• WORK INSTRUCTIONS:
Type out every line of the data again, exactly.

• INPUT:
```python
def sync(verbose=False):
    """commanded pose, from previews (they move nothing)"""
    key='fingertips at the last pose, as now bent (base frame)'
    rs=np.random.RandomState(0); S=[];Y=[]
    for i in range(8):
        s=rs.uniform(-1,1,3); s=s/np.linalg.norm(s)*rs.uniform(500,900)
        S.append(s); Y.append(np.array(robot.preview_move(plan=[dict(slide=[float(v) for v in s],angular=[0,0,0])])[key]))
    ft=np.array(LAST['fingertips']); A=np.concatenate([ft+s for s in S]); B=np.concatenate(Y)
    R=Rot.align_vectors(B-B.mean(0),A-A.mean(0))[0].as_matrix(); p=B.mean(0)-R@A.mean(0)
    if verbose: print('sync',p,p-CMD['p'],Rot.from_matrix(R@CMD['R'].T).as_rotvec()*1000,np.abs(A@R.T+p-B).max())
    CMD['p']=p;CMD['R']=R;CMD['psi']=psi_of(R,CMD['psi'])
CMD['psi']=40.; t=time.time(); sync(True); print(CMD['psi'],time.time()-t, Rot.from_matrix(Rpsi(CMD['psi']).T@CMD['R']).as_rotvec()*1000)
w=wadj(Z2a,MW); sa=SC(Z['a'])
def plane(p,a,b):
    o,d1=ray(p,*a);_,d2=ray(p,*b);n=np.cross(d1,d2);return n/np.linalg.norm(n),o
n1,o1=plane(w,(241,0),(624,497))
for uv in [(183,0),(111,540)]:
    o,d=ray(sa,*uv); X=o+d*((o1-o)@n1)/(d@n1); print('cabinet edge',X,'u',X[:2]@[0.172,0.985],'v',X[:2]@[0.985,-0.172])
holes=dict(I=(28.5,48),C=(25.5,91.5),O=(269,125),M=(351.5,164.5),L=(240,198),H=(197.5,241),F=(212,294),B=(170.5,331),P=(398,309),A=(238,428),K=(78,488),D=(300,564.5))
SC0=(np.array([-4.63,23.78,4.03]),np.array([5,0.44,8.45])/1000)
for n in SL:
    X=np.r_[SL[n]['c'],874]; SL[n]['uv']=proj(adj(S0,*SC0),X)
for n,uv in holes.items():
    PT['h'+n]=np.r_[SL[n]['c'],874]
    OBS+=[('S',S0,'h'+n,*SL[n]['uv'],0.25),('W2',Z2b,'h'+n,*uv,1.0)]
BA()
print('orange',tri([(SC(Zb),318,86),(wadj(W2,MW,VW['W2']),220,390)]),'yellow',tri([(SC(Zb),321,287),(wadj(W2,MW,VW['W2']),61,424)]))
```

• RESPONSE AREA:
```python
def sync(verbose=False):
    """commanded pose, from previews (they move nothing)"""
    key='fingertips at the last pose, as now bent (base frame)'
    rs=np.random.RandomState(0); S=[];Y=[]
    for i in range(8):
        s=rs.uniform(-1,1,3); s=s/np.linalg.norm(s)*rs.uniform(500,900)
        S.append(s); Y.append(np.array(robot.preview_move(plan=[dict(slide=[float(v) for v in s],angular=[0,0,0])])[key]))
    ft=np.array(LAST['fingertips']); A=np.concatenate([ft+s for s in S]); B=np.concatenate(Y)
    R=Rot.align_vectors(B-B.mean(0),A-A.mean(0))[0].as_matrix(); p=B.mean(0)-R@A.mean(0)
    if verbose: print('sync',p,p-CMD['p'],Rot.from_matrix(R@CMD['R'].T).as_rotvec()*1000,np.abs(A@R.T+p-B).max())
    CMD['p']=p;CMD['R']=R;CMD['psi']=psi_of(R,CMD['psi'])
CMD['psi']=40.; t=time.time(); sync(True); print(CMD['psi'],time.time()-t, Rot.from_matrix(Rpsi(CMD['psi']).T@CMD['R']).as_rotvec()*1000)
w=wadj(Z2a,MW); sa=SC(Z['a'])
def plane(p,a,b):
    o,d1=ray(p,*a);_,d2=ray(p,*b);n=np.cross(d1,d2);return n/np.linalg.norm(n),o
n1,o1=plane(w,(241,0),(624,497))
for uv in [(183,0),(111,540)]:
    o,d=ray(sa,*uv); X=o+d*((o1-o)@n1)/(d@n1); print('cabinet edge',X,'u',X[:2]@[0.172,0.985],'v',X[:2]@[0.985,-0.172])
holes=dict(I=(28.5,48),C=(25.5,91.5),O=(269,125),M=(351.5,164.5),L=(240,198),H=(197.5,241),F=(212,294),B=(170.5,331),P=(398,309),A=(238,428),K=(78,488),D=(300,564.5))
SC0=(np.array([-4.63,23.78,4.03]),np.array([5,0.44,8.45])/1000)
for n in SL:
    X=np.r_[SL[n]['c'],874]; SL[n]['uv']=proj(adj(S0,*SC0),X)
for n,uv in holes.items():
    PT['h'+n]=np.r_[SL[n]['c'],874]
    OBS+=[('S',S0,'h'+n,*SL[n]['uv'],0.25),('W2',Z2b,'h'+n,*uv,1.0)]
BA()
print('orange',tri([(SC(Zb),318,86),(wadj(W2,MW,VW['W2']),220,390)]),'yellow',tri([(SC(Zb),321,287),(wadj(W2,MW,VW['W2']),61,424)]))
```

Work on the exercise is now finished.